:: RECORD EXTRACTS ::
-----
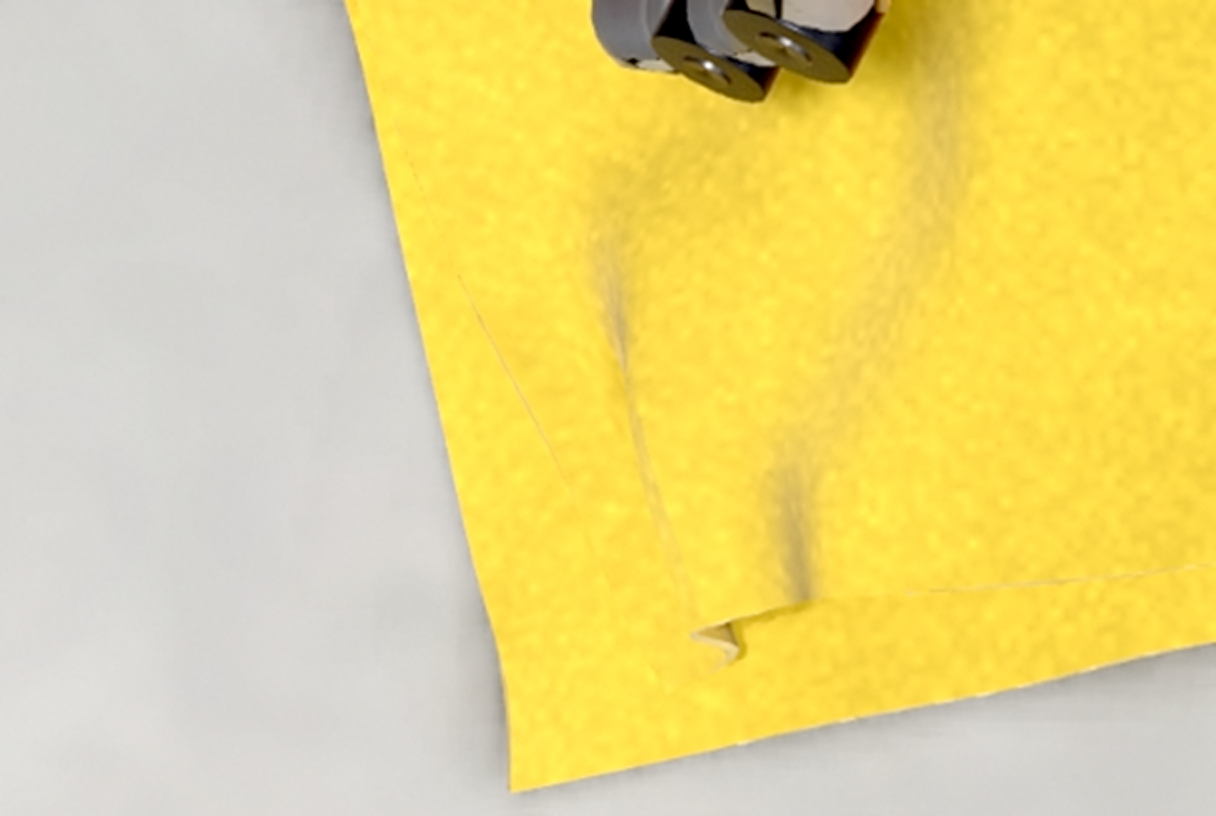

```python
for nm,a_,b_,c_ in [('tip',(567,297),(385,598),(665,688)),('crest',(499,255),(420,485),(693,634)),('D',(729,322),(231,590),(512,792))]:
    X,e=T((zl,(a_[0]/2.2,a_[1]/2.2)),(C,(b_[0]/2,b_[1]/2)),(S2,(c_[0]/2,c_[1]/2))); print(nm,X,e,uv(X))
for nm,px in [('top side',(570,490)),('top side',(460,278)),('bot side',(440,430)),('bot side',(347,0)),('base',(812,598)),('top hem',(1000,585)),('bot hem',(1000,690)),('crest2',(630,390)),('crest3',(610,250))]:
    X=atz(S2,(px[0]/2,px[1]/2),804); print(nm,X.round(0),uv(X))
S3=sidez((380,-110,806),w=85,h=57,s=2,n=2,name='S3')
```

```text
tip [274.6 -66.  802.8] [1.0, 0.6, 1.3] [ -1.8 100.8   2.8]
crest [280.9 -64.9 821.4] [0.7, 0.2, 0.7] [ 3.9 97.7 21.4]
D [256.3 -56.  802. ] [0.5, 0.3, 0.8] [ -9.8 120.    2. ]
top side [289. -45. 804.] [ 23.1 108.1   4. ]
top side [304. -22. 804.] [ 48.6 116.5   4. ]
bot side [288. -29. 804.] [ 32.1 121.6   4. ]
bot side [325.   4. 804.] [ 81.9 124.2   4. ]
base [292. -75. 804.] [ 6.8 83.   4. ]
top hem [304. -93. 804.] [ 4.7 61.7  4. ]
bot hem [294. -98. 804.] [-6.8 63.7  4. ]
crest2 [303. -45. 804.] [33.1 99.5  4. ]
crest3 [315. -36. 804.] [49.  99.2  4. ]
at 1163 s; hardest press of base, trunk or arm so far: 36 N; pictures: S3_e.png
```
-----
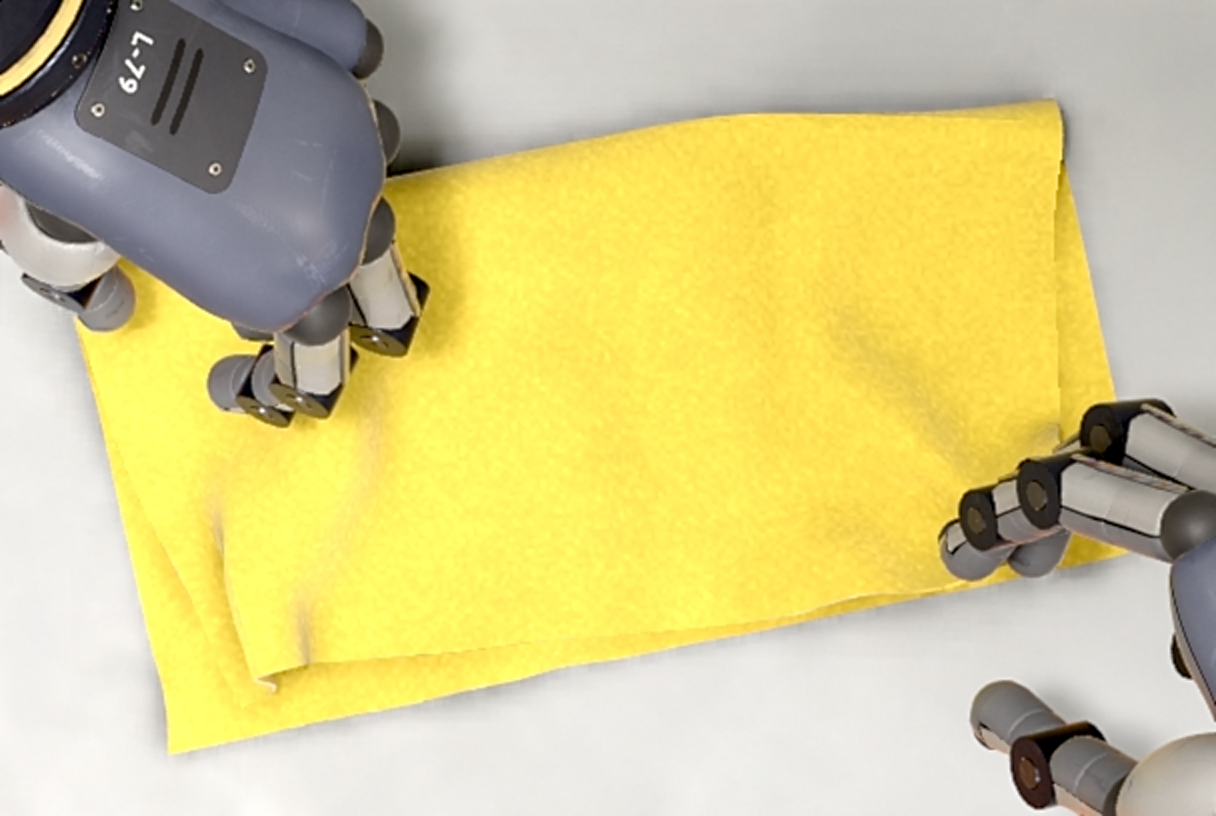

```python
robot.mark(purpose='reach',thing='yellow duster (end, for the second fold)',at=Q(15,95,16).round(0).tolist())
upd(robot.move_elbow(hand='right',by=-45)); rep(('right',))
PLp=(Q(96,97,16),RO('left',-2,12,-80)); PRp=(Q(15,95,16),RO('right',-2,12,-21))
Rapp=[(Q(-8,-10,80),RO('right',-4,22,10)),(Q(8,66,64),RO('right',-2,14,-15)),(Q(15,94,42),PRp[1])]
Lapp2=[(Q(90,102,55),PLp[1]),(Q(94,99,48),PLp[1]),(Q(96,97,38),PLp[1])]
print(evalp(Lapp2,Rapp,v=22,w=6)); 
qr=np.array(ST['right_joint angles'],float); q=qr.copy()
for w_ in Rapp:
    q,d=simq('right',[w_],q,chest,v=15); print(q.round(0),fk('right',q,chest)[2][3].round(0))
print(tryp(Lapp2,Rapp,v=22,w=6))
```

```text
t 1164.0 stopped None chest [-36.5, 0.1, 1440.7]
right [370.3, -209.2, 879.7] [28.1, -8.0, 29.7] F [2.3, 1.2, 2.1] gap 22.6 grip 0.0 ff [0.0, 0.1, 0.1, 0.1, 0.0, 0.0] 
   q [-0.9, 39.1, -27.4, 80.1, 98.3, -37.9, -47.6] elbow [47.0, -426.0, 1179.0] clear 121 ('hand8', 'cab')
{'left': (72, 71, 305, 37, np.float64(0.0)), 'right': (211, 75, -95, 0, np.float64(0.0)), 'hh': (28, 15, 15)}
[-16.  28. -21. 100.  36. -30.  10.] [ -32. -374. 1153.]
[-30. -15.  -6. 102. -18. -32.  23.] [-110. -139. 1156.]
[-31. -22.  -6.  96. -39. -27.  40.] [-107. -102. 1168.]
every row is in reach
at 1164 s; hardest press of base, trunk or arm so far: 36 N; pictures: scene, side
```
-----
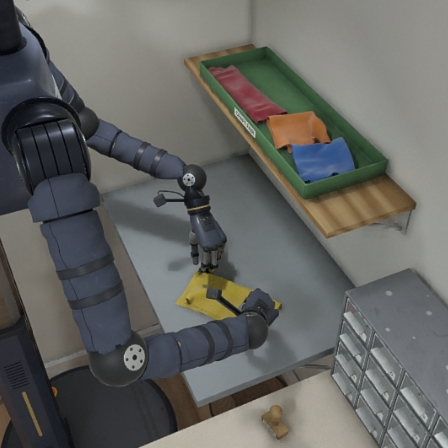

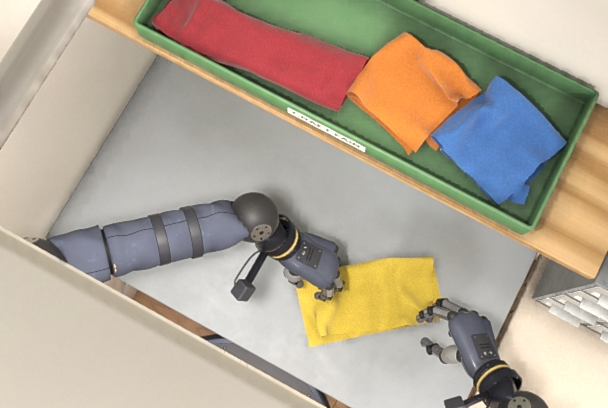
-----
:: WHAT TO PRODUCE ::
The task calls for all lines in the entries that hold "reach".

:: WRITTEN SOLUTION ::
robot.mark(purpose='reach',thing='yellow duster (end, for the second fold)',at=Q(15,95,16).round(0).tolist())
every row is in reach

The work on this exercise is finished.